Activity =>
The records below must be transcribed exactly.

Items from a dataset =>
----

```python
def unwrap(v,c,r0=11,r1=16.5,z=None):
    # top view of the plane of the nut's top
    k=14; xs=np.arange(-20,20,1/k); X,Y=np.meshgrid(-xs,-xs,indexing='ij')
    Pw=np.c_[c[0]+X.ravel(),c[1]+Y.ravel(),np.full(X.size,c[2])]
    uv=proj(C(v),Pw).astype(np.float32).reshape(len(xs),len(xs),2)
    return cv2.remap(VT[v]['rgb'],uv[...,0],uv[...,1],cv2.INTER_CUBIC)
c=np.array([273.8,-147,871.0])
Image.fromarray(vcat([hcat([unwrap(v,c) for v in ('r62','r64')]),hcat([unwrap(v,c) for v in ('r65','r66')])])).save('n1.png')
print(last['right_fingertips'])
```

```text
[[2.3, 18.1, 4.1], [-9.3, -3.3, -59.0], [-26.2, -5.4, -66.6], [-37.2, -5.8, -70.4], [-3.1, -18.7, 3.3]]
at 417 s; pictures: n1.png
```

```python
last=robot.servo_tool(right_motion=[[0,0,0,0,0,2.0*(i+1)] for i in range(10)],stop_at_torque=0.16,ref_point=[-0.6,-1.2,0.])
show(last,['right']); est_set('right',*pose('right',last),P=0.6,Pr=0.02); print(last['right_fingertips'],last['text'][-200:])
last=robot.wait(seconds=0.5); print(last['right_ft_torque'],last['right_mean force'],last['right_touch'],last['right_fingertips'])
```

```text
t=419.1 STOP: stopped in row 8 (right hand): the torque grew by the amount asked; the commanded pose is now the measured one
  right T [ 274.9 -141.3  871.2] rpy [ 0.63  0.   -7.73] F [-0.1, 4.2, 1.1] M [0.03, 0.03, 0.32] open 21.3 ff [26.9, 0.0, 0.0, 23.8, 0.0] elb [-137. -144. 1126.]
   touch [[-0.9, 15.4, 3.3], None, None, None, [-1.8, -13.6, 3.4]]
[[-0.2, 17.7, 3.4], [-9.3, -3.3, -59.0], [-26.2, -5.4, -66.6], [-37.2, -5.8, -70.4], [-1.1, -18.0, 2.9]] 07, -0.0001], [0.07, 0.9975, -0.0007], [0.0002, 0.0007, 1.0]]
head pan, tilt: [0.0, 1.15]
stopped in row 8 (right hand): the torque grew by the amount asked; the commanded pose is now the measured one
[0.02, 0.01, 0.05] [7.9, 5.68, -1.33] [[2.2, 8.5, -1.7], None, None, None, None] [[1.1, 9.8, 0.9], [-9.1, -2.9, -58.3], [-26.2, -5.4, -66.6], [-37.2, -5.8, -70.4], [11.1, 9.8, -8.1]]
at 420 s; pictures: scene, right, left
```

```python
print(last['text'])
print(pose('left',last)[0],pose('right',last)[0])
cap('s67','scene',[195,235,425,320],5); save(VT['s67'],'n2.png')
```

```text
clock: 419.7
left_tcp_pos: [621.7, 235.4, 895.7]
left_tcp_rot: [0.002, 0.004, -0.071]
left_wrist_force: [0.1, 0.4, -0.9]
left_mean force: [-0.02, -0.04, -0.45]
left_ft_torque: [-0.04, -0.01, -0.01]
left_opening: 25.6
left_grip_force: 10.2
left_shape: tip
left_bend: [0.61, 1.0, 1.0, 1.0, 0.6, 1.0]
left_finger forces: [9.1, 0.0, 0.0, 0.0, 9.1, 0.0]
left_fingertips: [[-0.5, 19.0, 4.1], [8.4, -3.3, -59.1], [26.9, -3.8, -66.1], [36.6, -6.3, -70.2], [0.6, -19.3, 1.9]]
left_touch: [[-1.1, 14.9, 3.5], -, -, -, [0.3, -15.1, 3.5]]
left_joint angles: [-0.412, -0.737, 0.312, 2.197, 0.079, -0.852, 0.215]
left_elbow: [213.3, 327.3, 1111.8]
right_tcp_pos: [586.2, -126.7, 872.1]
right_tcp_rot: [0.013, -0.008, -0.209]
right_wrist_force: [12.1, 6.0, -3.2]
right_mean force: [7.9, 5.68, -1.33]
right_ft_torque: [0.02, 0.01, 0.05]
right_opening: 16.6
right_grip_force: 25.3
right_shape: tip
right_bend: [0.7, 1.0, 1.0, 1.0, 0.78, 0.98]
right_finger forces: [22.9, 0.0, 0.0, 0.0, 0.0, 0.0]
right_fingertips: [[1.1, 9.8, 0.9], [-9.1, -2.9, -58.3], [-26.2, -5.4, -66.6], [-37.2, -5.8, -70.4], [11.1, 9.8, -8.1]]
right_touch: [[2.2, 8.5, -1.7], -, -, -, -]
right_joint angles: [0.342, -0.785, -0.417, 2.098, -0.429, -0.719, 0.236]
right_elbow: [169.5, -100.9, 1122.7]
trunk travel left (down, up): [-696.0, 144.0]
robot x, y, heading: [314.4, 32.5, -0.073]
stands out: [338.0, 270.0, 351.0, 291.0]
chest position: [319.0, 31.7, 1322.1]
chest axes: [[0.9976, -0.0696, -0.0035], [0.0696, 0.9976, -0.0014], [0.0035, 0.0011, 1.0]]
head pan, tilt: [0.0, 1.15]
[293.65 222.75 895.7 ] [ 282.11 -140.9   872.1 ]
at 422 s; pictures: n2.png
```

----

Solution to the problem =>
```python
def unwrap(v,c,r0=11,r1=16.5,z=None):
    # top view of the plane of the nut's top
    k=14; xs=np.arange(-20,20,1/k); X,Y=np.meshgrid(-xs,-xs,indexing='ij')
    Pw=np.c_[c[0]+X.ravel(),c[1]+Y.ravel(),np.full(X.size,c[2])]
    uv=proj(C(v),Pw).astype(np.float32).reshape(len(xs),len(xs),2)
    return cv2.remap(VT[v]['rgb'],uv[...,0],uv[...,1],cv2.INTER_CUBIC)
c=np.array([273.8,-147,871.0])
Image.fromarray(vcat([hcat([unwrap(v,c) for v in ('r62','r64')]),hcat([unwrap(v,c) for v in ('r65','r66')])])).save('n1.png')
print(last['right_fingertips'])
```

```text
[[2.3, 18.1, 4.1], [-9.3, -3.3, -59.0], [-26.2, -5.4, -66.6], [-37.2, -5.8, -70.4], [-3.1, -18.7, 3.3]]
at 417 s; pictures: n1.png
```

```python
last=robot.servo_tool(right_motion=[[0,0,0,0,0,2.0*(i+1)] for i in range(10)],stop_at_torque=0.16,ref_point=[-0.6,-1.2,0.])
show(last,['right']); est_set('right',*pose('right',last),P=0.6,Pr=0.02); print(last['right_fingertips'],last['text'][-200:])
last=robot.wait(seconds=0.5); print(last['right_ft_torque'],last['right_mean force'],last['right_touch'],last['right_fingertips'])
```

```text
t=419.1 STOP: stopped in row 8 (right hand): the torque grew by the amount asked; the commanded pose is now the measured one
  right T [ 274.9 -141.3  871.2] rpy [ 0.63  0.   -7.73] F [-0.1, 4.2, 1.1] M [0.03, 0.03, 0.32] open 21.3 ff [26.9, 0.0, 0.0, 23.8, 0.0] elb [-137. -144. 1126.]
   touch [[-0.9, 15.4, 3.3], None, None, None, [-1.8, -13.6, 3.4]]
[[-0.2, 17.7, 3.4], [-9.3, -3.3, -59.0], [-26.2, -5.4, -66.6], [-37.2, -5.8, -70.4], [-1.1, -18.0, 2.9]] 07, -0.0001], [0.07, 0.9975, -0.0007], [0.0002, 0.0007, 1.0]]
head pan, tilt: [0.0, 1.15]
stopped in row 8 (right hand): the torque grew by the amount asked; the commanded pose is now the measured one
[0.02, 0.01, 0.05] [7.9, 5.68, -1.33] [[2.2, 8.5, -1.7], None, None, None, None] [[1.1, 9.8, 0.9], [-9.1, -2.9, -58.3], [-26.2, -5.4, -66.6], [-37.2, -5.8, -70.4], [11.1, 9.8, -8.1]]
at 420 s; pictures: scene, right, left
```

```python
print(last['text'])
print(pose('left',last)[0],pose('right',last)[0])
cap('s67','scene',[195,235,425,320],5); save(VT['s67'],'n2.png')
```

```text
clock: 419.7
left_tcp_pos: [621.7, 235.4, 895.7]
left_tcp_rot: [0.002, 0.004, -0.071]
left_wrist_force: [0.1, 0.4, -0.9]
left_mean force: [-0.02, -0.04, -0.45]
left_ft_torque: [-0.04, -0.01, -0.01]
left_opening: 25.6
left_grip_force: 10.2
left_shape: tip
left_bend: [0.61, 1.0, 1.0, 1.0, 0.6, 1.0]
left_finger forces: [9.1, 0.0, 0.0, 0.0, 9.1, 0.0]
left_fingertips: [[-0.5, 19.0, 4.1], [8.4, -3.3, -59.1], [26.9, -3.8, -66.1], [36.6, -6.3, -70.2], [0.6, -19.3, 1.9]]
left_touch: [[-1.1, 14.9, 3.5], -, -, -, [0.3, -15.1, 3.5]]
left_joint angles: [-0.412, -0.737, 0.312, 2.197, 0.079, -0.852, 0.215]
left_elbow: [213.3, 327.3, 1111.8]
right_tcp_pos: [586.2, -126.7, 872.1]
right_tcp_rot: [0.013, -0.008, -0.209]
right_wrist_force: [12.1, 6.0, -3.2]
right_mean force: [7.9, 5.68, -1.33]
right_ft_torque: [0.02, 0.01, 0.05]
right_opening: 16.6
right_grip_force: 25.3
right_shape: tip
right_bend: [0.7, 1.0, 1.0, 1.0, 0.78, 0.98]
right_finger forces: [22.9, 0.0, 0.0, 0.0, 0.0, 0.0]
right_fingertips: [[1.1, 9.8, 0.9], [-9.1, -2.9, -58.3], [-26.2, -5.4, -66.6], [-37.2, -5.8, -70.4], [11.1, 9.8, -8.1]]
right_touch: [[2.2, 8.5, -1.7], -, -, -, -]
right_joint angles: [0.342, -0.785, -0.417, 2.098, -0.429, -0.719, 0.236]
right_elbow: [169.5, -100.9, 1122.7]
trunk travel left (down, up): [-696.0, 144.0]
robot x, y, heading: [314.4, 32.5, -0.073]
stands out: [338.0, 270.0, 351.0, 291.0]
chest position: [319.0, 31.7, 1322.1]
chest axes: [[0.9976, -0.0696, -0.0035], [0.0696, 0.9976, -0.0014], [0.0035, 0.0011, 1.0]]
head pan, tilt: [0.0, 1.15]
[293.65 222.75 895.7 ] [ 282.11 -140.9   872.1 ]
at 422 s; pictures: n2.png
```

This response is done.